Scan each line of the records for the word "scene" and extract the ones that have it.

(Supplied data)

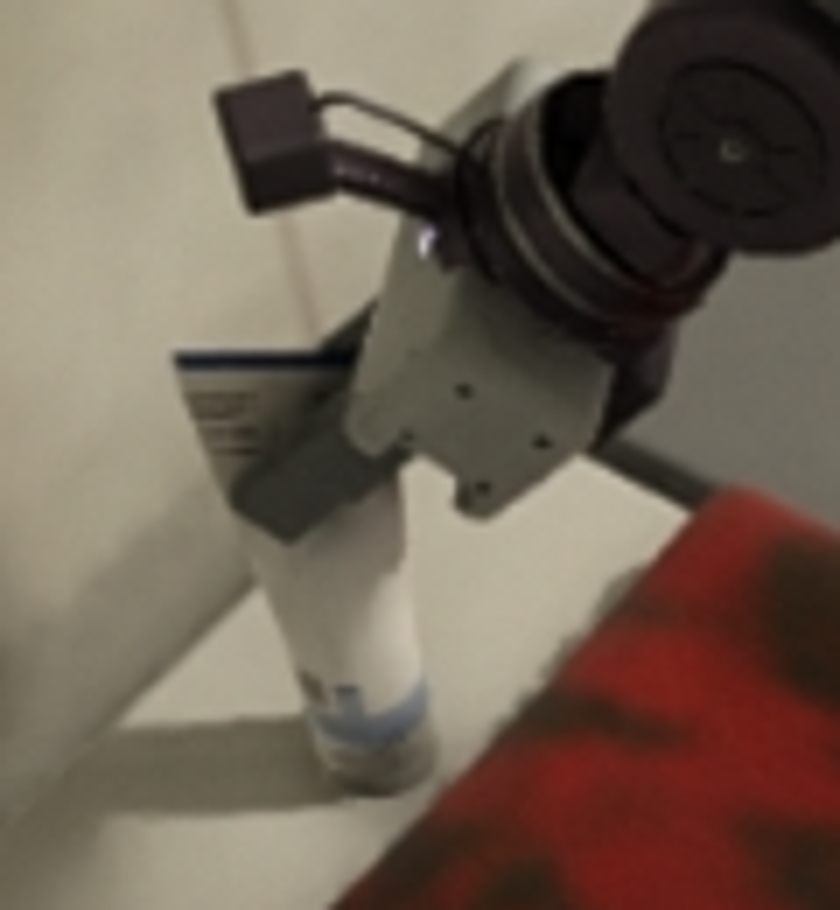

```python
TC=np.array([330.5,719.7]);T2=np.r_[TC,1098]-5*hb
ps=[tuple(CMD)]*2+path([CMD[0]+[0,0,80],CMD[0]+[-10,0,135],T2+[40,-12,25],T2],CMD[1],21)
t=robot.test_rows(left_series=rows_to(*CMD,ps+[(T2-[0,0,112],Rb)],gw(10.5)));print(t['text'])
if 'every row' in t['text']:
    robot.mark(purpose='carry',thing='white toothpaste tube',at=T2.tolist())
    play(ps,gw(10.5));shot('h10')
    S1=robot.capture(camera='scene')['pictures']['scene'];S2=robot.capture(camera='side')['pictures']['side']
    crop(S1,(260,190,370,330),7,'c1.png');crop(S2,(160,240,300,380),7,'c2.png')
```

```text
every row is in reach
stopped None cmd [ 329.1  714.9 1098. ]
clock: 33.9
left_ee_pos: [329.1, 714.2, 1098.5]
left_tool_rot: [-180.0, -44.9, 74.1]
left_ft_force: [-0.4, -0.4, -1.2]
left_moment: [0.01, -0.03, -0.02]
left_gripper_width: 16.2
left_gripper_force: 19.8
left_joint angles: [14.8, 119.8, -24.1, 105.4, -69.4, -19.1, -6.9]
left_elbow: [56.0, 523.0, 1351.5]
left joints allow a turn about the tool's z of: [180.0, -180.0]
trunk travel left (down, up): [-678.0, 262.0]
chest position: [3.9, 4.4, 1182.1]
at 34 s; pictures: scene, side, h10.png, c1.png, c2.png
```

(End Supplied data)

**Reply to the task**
    S1=robot.capture(camera='scene')['pictures']['scene'];S2=robot.capture(camera='side')['pictures']['side']
at 34 s; pictures: scene, side, h10.png, c1.png, c2.png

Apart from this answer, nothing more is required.